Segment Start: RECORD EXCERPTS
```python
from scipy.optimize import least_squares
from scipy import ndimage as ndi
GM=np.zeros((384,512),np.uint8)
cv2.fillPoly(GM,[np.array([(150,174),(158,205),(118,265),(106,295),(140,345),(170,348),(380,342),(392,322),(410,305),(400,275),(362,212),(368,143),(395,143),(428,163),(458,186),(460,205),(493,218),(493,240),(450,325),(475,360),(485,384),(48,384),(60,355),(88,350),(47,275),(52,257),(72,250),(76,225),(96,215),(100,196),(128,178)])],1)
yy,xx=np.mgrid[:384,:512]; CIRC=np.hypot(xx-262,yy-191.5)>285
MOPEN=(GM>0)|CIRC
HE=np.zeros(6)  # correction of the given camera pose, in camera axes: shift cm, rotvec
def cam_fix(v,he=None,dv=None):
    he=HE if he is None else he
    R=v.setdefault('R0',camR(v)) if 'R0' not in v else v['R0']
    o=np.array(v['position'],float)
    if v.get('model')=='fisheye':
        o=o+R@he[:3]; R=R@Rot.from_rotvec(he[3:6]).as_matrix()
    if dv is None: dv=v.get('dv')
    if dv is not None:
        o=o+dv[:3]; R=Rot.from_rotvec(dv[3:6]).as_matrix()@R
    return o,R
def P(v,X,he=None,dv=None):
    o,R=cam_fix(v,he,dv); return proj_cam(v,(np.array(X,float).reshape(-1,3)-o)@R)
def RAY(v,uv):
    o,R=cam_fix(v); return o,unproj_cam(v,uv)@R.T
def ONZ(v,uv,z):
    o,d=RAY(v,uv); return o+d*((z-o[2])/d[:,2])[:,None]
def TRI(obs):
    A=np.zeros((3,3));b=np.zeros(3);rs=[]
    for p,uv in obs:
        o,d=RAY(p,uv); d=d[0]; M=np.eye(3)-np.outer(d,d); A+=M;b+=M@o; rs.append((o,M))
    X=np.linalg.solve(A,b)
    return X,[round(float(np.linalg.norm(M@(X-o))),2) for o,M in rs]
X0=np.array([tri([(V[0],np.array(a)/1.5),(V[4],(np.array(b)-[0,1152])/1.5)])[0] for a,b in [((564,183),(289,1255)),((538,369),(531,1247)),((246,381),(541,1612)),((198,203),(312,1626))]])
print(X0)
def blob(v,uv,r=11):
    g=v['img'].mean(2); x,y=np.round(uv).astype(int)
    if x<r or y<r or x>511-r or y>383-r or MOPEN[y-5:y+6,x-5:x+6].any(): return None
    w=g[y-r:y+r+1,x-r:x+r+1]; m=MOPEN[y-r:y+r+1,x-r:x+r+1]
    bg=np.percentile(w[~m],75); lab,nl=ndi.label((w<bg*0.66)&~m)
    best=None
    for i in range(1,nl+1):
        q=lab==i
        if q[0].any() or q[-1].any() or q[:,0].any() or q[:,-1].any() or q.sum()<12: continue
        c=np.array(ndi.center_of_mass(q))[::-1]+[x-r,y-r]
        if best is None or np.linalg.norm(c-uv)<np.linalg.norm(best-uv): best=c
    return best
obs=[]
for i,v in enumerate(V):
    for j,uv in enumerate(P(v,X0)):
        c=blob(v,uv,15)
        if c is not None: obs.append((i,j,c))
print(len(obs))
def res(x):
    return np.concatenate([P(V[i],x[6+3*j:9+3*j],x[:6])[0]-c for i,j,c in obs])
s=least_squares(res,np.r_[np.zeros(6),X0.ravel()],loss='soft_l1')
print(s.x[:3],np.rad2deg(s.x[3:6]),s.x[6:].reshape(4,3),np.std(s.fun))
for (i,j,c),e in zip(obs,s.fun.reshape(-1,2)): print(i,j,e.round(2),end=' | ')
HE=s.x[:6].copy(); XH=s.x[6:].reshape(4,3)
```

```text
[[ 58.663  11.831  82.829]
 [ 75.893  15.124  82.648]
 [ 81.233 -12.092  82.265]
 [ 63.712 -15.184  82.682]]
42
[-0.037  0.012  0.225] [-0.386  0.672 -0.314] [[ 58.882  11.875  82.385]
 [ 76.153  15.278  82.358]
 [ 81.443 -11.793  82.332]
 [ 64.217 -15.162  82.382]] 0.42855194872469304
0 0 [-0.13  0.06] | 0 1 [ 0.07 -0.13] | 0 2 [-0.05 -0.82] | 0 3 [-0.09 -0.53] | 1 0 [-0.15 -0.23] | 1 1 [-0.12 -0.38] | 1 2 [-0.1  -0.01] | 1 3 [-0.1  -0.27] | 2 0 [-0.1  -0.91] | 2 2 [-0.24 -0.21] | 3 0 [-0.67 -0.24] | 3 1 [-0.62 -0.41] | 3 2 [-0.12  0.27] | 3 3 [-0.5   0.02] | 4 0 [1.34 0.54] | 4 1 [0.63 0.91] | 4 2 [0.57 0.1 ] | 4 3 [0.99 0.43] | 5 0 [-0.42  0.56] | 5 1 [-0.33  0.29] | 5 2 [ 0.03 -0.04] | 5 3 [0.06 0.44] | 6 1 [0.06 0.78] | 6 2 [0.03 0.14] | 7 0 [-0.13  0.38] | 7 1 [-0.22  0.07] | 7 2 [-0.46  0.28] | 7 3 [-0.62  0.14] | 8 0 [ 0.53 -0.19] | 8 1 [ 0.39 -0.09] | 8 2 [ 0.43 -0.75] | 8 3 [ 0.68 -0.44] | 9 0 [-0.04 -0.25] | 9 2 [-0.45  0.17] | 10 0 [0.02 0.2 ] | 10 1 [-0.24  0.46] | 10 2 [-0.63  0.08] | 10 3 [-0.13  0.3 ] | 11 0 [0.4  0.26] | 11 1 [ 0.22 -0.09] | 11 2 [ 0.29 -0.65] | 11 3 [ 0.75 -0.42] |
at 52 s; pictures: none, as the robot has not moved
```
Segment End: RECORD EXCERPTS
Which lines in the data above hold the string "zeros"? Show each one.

GM=np.zeros((384,512),np.uint8)
HE=np.zeros(6)  # correction of the given camera pose, in camera axes: shift cm, rotvec
    A=np.zeros((3,3));b=np.zeros(3);rs=[]
s=least_squares(res,np.r_[np.zeros(6),X0.ravel()],loss='soft_l1')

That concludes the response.